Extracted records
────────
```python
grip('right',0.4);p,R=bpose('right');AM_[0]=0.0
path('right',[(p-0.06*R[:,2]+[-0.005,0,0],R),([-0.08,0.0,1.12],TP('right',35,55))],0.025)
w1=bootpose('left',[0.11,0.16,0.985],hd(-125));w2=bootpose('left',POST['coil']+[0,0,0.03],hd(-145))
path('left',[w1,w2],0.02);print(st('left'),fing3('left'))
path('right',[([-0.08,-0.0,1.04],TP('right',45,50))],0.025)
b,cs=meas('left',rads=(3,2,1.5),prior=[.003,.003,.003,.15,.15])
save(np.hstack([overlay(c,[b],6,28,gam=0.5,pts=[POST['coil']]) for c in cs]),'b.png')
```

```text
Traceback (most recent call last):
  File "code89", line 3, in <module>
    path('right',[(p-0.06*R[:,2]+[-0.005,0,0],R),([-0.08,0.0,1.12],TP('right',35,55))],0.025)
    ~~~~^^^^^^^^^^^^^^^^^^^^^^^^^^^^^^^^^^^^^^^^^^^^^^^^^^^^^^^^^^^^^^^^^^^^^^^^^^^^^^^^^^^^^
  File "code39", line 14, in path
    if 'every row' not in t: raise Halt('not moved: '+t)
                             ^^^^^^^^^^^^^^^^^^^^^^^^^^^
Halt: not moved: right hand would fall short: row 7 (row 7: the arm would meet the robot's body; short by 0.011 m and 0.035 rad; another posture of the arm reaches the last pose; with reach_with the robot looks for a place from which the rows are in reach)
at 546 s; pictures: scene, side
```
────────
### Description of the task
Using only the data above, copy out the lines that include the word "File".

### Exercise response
  File "code89", line 3, in <module>
  File "code39", line 14, in path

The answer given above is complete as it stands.